Saturday, April 28, 2007

FRACTURE




Crime thriller, courtroom drama

PRINCIPAL CAST MEMBERS
Anthony Hopkins: Ted Crawford, wealthy owner of a giant aeronautics company
Embeth Davidtz: his wife Jennifer
Billy Burke: L.A.P.D. hostage negotiator Lt. Rob Nunally
Ryan Gosling: Assistant District Attorney Willy Beachum
David Strathairn: his boss, the D.A. of Los Angeles County, Joe Lobruto
Rosamund Pike: Nikki Gardner, senior corporate Lawyer

REVIEW
Right from the opening golden close up of someone playing with a Rube Goldberg-like device, the cinematography sets the tone and feel of the film. The cinematographer, the person who is in charge of making lighting and camera choices, generally is given little credit for his contribution. Personally I think it should be among the top three or four, not relegated to the bottom of the pack.

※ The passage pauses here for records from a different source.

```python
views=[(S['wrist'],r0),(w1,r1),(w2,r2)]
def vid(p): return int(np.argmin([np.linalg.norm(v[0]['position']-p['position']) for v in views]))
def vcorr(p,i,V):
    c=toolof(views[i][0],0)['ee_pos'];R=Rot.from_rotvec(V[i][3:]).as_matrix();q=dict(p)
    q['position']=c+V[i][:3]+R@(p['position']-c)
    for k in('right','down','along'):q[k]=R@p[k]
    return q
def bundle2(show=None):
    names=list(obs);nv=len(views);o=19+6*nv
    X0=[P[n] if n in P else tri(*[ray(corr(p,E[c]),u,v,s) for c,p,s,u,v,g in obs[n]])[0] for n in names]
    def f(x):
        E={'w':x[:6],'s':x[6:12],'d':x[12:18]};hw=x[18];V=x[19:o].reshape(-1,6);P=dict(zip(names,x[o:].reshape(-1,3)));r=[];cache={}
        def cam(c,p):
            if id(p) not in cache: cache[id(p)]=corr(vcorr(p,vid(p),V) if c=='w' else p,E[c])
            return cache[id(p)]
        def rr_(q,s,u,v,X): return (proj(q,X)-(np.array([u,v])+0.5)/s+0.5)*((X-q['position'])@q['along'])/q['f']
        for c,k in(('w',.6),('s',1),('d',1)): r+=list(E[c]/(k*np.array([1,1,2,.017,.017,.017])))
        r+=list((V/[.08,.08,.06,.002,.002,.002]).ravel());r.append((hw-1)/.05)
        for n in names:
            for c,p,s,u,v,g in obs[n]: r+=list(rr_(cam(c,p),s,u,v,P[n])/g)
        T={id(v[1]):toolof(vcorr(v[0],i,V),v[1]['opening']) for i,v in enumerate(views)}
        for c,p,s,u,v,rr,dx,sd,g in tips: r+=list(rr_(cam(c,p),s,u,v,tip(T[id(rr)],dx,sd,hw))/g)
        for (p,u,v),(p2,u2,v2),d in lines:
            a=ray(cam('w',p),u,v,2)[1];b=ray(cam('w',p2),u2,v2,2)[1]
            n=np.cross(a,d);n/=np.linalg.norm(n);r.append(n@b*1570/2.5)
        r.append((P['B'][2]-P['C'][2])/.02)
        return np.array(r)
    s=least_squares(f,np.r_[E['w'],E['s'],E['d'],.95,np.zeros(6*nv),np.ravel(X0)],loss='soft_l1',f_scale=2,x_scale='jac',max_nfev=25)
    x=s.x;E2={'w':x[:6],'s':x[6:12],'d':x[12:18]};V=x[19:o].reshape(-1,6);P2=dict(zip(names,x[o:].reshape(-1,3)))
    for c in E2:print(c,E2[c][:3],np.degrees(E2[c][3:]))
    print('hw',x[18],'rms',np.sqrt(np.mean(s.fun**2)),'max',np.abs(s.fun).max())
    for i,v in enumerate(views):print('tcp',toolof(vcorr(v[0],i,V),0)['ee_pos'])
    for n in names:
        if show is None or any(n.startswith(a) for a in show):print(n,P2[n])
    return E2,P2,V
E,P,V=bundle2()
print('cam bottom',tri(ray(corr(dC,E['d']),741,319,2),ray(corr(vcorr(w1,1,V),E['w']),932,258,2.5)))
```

Anyway in keeping with the classy look of the movie, the acting is first-rate (Hopkins in particular) and the intelligent story line will keep your interest. The dialog comes across as real and has a lot of clever bits, some of which are rather amusing. All told, a very entertaining film.

CLASSIFICATION
for language and some violent content.

FOR NITPICKERS ONLY
Willy is told “a meeting has been arranged for 3:00pm, 15 minutes from now.” At that moment his cell phone rings. The close-up of his watch shows the current time to be 12:02 not 2:45 pm.

When the D.A. comes to visit Beachum at his house, he leaves his car on the street facing up hill. While talking, his car must have done a 180° by itself because when he walks towards his car to drive off it is now conveniently pointing downhill.

P.S.
Possibly the title comes from the fact Ted Crawford is a specialist in fracture mechanics, the engineering science that studies structural flaws in airplane designs? Perhaps not.

Reuben Garret L. Goldberg (1883-1970), better known as Rube Goldberg, earned lasting fame for his complicated and convoluted devices that perform simple tasks using extremely complex roundabout means. The Official Website of Rube Goldberg employs just such a contrivance for its intro.